The EventSerializer converts domain events into a serializable format for persistence:

serialize<T>(
  event: T,
  dispatcher: VersionedAggregateRoot,
): SerializableEvent<T> {
  const eventType = event?.constructor?.name as string;
  const aggregateId = dispatcher.versionedId;
  return {
    streamId: aggregateId,
    position: dispatcher.version.value + 1,
    type: eventType,
    data: this.toJSON(event),
  };
}

Mongo Event Store

The MongoEventStore is responsible for the physical persistence of events in MongoDB, using transactions to ensure atomicity:

async persist(
  eventOrEvents: SerializableEvent | SerializableEvent[],
): Promise<void> {
  const events = Array.isArray(eventOrEvents)
    ? eventOrEvents
    : [eventOrEvents];

  const session = await this.eventStore.startSession();
  try {
    session.startTransaction();
    await this.eventStore.insertMany(events, { session, ordered: true });
    await session.commitTransaction();
  } catch (error: any) {
    await session.abortTransaction();
    const UNIQUE_CONSTRAINT_ERROR_CODE = 11000;
    if (error?.code === UNIQUE_CONSTRAINT_ERROR_CODE) {
      throw new Error('Events could not be persisted.

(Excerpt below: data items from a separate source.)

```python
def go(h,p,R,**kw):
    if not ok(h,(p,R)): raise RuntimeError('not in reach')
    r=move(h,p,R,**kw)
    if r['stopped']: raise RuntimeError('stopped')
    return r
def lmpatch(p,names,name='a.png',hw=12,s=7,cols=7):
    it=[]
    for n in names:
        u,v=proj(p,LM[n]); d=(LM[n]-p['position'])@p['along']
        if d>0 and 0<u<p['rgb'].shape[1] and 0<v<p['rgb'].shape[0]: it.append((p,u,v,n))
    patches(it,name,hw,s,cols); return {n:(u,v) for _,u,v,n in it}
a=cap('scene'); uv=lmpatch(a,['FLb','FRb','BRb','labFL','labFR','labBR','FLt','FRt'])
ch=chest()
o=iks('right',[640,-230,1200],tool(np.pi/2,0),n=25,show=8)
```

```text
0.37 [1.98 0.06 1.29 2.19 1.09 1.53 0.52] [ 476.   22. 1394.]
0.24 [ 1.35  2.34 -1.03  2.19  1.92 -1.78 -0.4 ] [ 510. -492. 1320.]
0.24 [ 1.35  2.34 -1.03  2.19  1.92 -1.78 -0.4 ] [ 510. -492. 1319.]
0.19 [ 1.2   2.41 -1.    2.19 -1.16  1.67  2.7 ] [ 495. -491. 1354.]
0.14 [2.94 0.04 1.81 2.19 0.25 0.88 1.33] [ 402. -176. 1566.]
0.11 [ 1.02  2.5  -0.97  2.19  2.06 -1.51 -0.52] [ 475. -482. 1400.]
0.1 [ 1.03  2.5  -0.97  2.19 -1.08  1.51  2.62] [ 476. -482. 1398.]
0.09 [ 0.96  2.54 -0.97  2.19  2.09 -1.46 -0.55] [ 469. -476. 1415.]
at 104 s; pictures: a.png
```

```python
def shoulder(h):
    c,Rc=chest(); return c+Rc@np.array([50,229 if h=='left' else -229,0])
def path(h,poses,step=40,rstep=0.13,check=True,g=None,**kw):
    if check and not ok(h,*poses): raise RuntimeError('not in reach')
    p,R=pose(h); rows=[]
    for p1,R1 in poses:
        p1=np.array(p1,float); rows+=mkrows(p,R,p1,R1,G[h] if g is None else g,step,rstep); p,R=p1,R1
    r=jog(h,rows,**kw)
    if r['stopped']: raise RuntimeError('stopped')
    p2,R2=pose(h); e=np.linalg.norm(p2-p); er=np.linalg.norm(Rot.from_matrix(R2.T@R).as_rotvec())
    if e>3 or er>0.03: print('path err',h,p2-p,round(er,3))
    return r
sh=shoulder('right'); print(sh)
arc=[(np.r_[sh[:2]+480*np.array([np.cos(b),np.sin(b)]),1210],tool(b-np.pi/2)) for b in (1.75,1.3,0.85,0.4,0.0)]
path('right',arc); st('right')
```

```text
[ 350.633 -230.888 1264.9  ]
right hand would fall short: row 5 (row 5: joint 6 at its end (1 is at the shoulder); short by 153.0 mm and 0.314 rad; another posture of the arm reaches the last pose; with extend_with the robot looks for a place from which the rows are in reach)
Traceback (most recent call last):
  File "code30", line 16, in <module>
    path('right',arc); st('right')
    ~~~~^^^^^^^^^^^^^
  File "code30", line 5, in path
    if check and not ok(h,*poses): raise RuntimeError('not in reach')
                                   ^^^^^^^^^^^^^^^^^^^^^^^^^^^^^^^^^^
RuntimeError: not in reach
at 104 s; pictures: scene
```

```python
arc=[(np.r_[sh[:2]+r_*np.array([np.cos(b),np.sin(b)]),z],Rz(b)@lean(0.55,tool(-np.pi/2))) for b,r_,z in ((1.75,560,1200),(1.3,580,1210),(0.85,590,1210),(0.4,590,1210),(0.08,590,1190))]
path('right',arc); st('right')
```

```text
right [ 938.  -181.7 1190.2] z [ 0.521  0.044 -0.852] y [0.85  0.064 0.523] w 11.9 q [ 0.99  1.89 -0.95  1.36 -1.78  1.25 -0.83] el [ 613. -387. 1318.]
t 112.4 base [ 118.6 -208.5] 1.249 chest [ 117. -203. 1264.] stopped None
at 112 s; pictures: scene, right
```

Aggregate is stale.');
    }
    throw error;
  } finally {
    await session.endSession();
  }
}

The unique index on { streamId: 1, position: 1 } ensures there is no event duplication and detects version conflicts.

State Recovery

To recover the current state of an aggregate, the repository queries the latest version in the Event Store:

async findByNumber(accountNumber: AccountNumber): Promise<BankAccount | null> {
  const entity = await this.bankAccountRepository.findOne({
    where: { number: accountNumber.number },
  });

  if (!entity) {
    return null;
  }

  const bankAccount = BankAccountMapper.toDomain(entity);
  const lastVersion = await this.eventStore.getLastVersion(
    bankAccount.versionedId,
  );
  bankAccount.setVersion(new Version(lastVersion));

  return bankAccount;
}

Complete Flow

  1. Command Handler receives a command (e.g., MakeDepositCommand)
  2. Repository retrieves the aggregate from the database and queries the version in the Event Store
  3. Event Publisher is merged into the aggregate context using mergeObjectContext()
  4. Domain Method (e.g., deposit()) applies the event with skipHandler: true
  5. Commit of the aggregate triggers event publication
  6. Event Store Publisher intercepts and serializes events
  7. Mongo Event Store persists events in a transaction
  8. Repository updates the current state of the aggregate in the database

Conclusion

We will continue to evolve this project with concepts such as snapshots, saga pattern, and implementing separate read and write databases, which will require us to consider eventual consistency.